The 1965 Civil Rights March That Changed Everything

2 years ago 774

Peter Pettus/Library of Congress

March 21, 1965

Walter Dobyne intends to make it all the way from Selma to Montgomery this time. The 18-year-old student who was arrested with other voting rights activists in Marion, Alabama, in February and tear-gassed two weeks ago on Bloody Sunday now stands with some 3,600 other would-be marchers outside Selma’s Brown Chapel. This time, they will not be defying a court order when they embark upon the five-day 54-mile journey; Judge Frank M. Johnson, who had previously banned the march, has issued an injunction allowing it to go forward.

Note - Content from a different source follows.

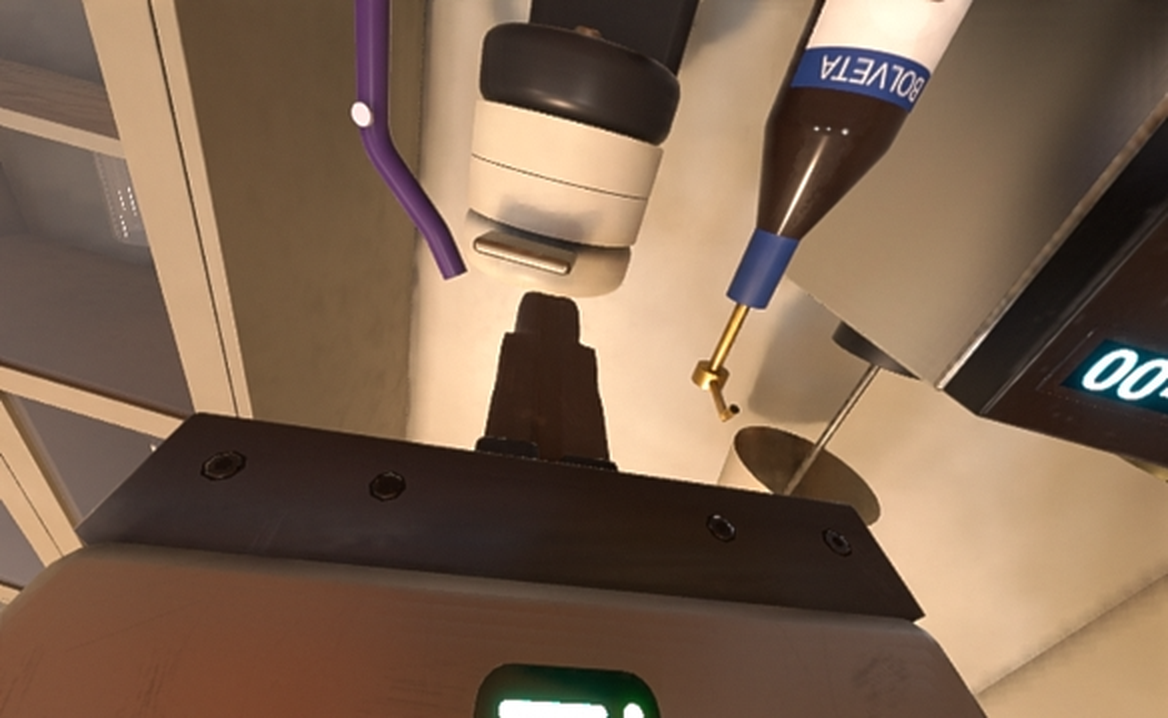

In his decision, Judge Johnson blasted Jim Clark, finding the local sheriff, along with his deputies and possemen, had engaged in “an almost continuous pattern of conduct... of harassment, intimidation, coercion, threatening conduct, and, sometimes, brutal mistreatment.” To prevent a recurrence of the Bloody Sunday brutality on the Edmund Pettus Bridge and to ensure safe passage through inhospitable counties, the judge ordered both the State of Alabama and the federal government to provide marchers with protection. One thousand U.S soldiers have been called to Selma. Army helicopters fly overhead.